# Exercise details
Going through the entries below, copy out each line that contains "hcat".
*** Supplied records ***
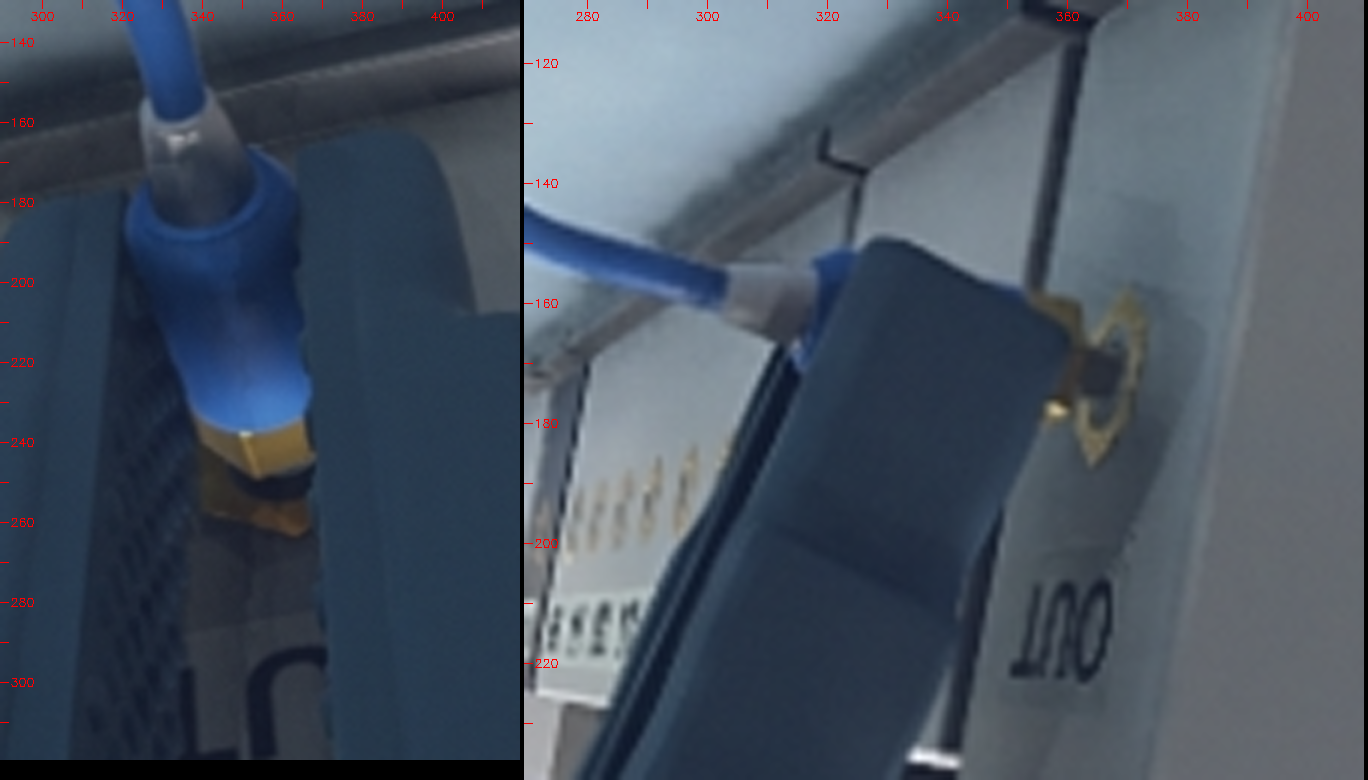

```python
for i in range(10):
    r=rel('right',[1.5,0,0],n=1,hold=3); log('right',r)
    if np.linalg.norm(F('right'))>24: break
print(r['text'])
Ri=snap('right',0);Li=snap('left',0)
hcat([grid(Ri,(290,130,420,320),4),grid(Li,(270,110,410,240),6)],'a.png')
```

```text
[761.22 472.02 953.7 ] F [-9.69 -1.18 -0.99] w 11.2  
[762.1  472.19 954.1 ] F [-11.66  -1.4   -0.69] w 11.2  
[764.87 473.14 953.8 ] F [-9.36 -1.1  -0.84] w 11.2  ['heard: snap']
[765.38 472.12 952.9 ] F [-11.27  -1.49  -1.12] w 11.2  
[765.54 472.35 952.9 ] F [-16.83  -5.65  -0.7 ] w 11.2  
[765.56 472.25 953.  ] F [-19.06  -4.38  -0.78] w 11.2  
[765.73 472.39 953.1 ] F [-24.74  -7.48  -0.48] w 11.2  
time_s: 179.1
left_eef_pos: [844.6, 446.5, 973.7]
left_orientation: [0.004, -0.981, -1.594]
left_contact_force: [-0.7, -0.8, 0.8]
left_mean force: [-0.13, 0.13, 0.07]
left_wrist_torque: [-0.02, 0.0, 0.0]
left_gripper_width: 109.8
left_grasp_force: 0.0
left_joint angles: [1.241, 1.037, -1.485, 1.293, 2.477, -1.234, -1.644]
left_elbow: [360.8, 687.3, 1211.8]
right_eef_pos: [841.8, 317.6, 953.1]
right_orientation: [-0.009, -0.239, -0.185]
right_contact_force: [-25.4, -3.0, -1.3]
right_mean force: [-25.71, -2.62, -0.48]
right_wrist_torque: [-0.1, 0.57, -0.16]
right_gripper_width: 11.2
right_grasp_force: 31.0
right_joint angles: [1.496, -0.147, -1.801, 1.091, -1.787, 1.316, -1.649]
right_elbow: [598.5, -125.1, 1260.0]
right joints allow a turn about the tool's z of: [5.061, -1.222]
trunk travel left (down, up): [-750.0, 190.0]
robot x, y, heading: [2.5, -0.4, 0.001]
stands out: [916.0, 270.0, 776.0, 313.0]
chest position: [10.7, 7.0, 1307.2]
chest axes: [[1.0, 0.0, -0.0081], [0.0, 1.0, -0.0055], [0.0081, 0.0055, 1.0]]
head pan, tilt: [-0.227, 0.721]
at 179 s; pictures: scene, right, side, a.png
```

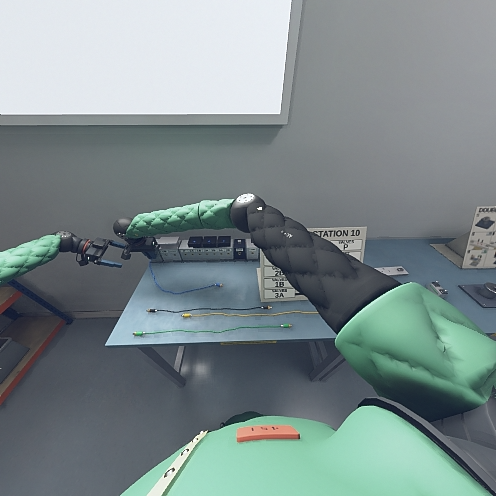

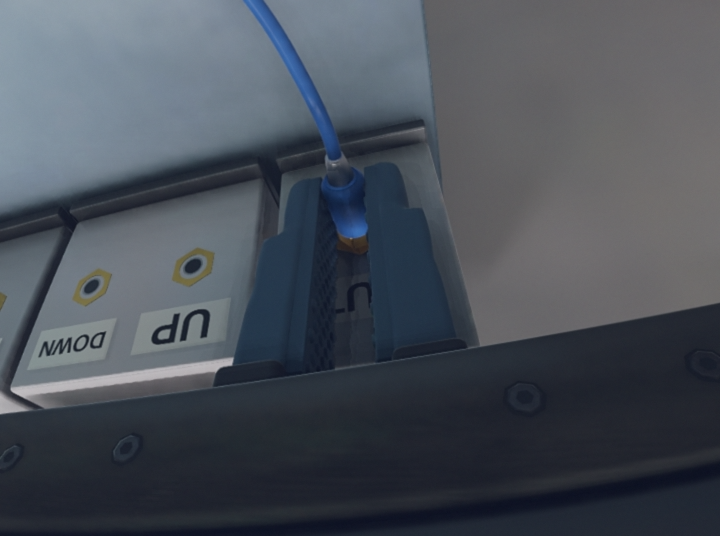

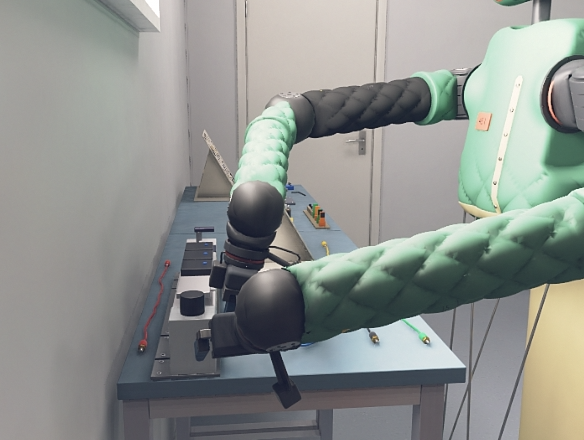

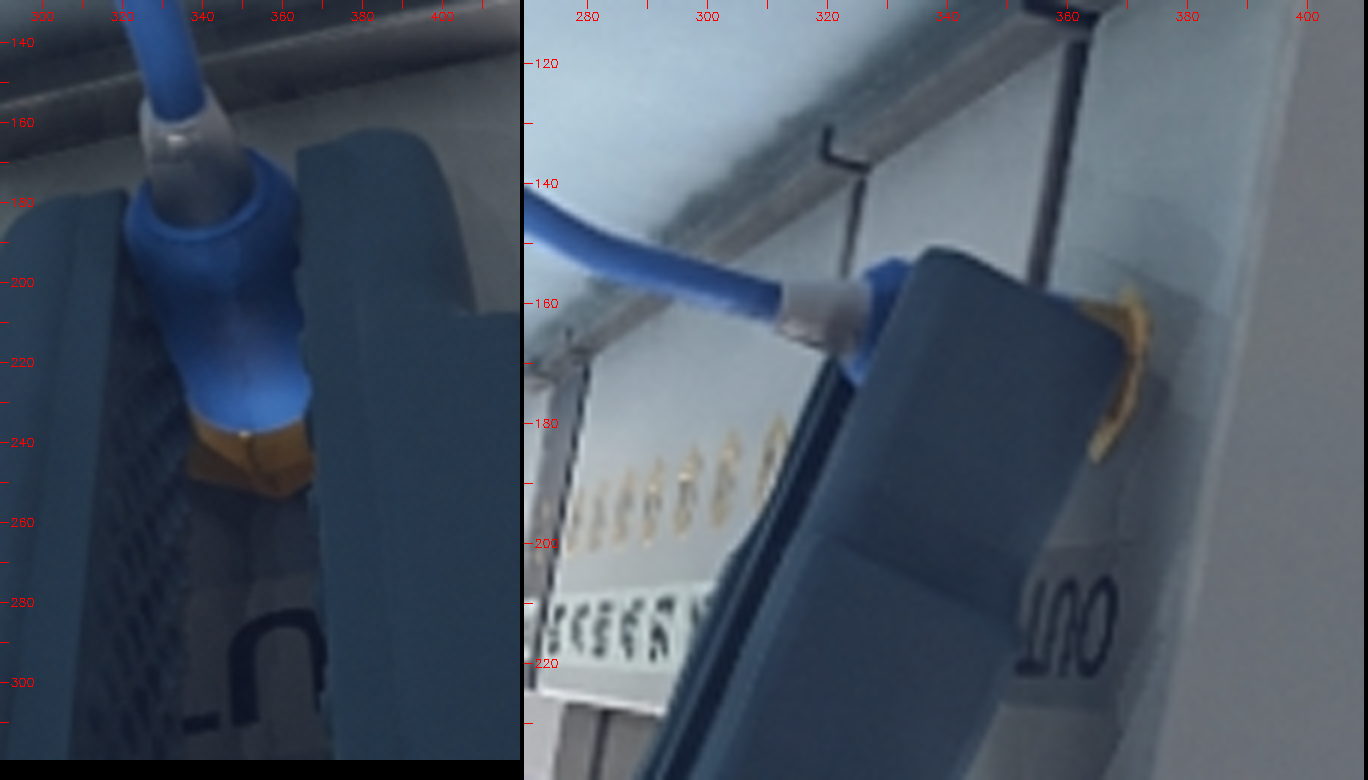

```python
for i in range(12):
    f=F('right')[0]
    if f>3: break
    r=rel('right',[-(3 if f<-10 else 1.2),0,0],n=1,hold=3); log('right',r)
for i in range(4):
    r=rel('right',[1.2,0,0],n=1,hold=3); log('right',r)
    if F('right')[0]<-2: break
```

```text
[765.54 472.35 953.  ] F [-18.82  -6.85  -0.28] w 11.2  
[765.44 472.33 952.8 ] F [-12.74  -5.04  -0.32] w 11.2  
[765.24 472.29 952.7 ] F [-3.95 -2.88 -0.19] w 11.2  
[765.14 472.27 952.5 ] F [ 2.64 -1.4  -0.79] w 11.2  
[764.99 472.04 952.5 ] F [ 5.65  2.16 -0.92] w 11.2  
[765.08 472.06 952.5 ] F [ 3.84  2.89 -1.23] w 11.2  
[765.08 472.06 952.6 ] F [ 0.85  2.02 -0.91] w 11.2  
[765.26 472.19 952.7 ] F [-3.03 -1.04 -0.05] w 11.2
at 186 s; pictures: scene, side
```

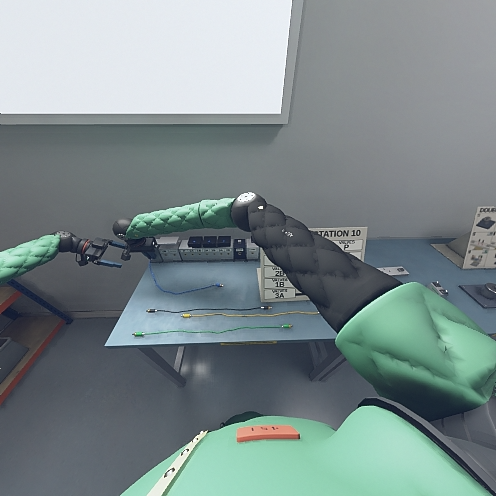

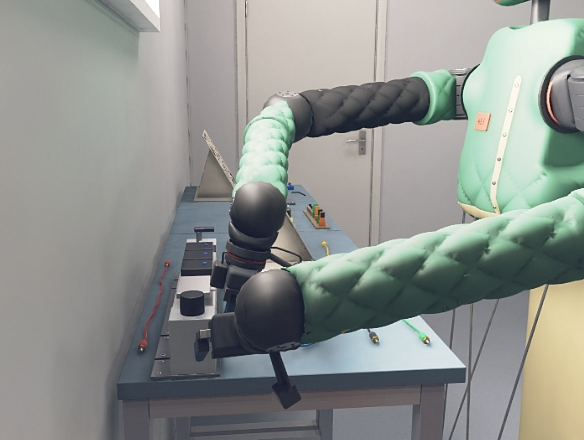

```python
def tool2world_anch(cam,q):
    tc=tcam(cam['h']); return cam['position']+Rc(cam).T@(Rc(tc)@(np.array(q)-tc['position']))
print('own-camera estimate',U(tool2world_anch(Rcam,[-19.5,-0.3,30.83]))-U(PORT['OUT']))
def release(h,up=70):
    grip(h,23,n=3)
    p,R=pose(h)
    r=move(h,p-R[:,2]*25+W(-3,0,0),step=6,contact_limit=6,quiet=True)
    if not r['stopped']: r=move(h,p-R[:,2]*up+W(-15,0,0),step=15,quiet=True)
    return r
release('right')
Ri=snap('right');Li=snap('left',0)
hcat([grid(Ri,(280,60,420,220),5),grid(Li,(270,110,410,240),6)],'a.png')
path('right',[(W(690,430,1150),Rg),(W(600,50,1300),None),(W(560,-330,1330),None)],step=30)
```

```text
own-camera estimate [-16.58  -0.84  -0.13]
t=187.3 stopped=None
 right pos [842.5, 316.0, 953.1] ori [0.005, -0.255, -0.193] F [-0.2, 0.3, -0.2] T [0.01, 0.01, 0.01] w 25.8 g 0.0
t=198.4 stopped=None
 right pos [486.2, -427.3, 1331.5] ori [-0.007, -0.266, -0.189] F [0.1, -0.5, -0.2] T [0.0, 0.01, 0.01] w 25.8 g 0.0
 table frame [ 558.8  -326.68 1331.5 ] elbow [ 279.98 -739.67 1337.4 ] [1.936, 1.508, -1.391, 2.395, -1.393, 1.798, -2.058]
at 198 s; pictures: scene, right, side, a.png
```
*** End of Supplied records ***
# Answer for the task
hcat([grid(Ri,(290,130,420,320),4),grid(Li,(270,110,410,240),6)],'a.png')
hcat([grid(Ri,(280,60,420,220),5),grid(Li,(270,110,410,240),6)],'a.png')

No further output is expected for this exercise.